Allegedly, she had called the police for protection as she was being assaulted by a group of Black girls. The officer shot her four times within minutes of arriving at the scene, reminiscent of the erringly similar 2014 killing of 12- year-old Tamir Rice in Cleveland, Ohio as he played with a toy gun in a local park.

The prevailing view is that the solution to this epidemic of preventable fatalities is better training of police in how to do their jobs. Many believe that instruction in implicit bias, use of force, and cultural awareness are solutions to a reversal of these ongoing disasters. But race emerges as the key factor.

When White cops encounter White citizens, no matter their level of mental illness, their possession of deadly firearms, and menacing demeanors, they are likely to be apprehended with a minimum of violence or physical struggle. Somehow, police officers’ past preparation appears to be sufficient in those instances.

It is only when White officers come upon people of color, irrespective of their observed behavior, education, personal comportment, and compliant attitudes, that their propensity to respond in an unnecessarily intimidating and violent manner emerges. Race seems to trigger their behavior.
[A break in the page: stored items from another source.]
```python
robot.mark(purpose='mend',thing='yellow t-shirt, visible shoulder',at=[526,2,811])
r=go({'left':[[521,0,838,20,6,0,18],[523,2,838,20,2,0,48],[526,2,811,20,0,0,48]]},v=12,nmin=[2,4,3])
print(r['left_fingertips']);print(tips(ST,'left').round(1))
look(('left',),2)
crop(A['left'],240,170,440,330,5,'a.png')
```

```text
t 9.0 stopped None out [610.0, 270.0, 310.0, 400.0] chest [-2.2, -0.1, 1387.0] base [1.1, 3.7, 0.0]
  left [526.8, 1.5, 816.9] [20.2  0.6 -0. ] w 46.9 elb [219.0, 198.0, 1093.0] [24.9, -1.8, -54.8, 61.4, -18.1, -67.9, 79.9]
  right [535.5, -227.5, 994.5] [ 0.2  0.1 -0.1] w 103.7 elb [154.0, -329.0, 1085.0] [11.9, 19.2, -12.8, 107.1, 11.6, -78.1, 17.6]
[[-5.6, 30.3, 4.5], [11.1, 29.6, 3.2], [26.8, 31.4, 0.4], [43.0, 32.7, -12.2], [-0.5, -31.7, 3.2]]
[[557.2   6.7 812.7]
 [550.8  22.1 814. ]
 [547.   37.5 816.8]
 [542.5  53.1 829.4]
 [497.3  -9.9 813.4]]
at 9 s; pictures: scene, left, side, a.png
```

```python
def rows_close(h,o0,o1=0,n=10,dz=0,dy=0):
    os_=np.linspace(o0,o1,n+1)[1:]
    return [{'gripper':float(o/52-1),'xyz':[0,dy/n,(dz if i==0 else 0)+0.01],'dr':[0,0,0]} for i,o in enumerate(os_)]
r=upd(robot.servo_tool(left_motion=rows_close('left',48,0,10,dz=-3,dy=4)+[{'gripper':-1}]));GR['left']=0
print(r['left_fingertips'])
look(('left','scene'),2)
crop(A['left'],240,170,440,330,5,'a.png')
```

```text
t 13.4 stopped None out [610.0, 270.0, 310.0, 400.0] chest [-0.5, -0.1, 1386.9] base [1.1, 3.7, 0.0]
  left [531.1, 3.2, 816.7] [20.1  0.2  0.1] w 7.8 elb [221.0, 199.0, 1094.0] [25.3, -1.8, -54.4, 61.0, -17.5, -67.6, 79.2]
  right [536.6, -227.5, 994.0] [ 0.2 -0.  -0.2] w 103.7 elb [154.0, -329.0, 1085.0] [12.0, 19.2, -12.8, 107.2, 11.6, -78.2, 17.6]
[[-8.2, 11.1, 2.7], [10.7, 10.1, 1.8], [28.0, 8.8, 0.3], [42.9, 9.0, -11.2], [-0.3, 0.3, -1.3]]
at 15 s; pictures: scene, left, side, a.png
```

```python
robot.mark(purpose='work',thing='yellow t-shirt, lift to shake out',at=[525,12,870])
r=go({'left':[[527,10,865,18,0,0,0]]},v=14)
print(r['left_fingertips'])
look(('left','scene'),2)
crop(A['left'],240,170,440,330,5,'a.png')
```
But we must be mindful of the fact that had it not been for the quick thinking and steely tenacity of 17-year-old Darnella Frazier, who filmed the street lynching of George Floyd and posted it on the Internet, there would have been no guilty verdicts and no punishment for Derek Chauvin, who displayed his depraved indifference to the suffering of Mr. Floyd and his power over a Black man, while he kneeled on his neck, with a smirk on his face.

The Minneapolis Police Department had already submitted an internal report that stated that George Floyd died from a medical emergency after they transported him to the hospital. This ‘Big Lie’ was the core of the defense used by Chauvin’s attorney to sow reasonable doubt.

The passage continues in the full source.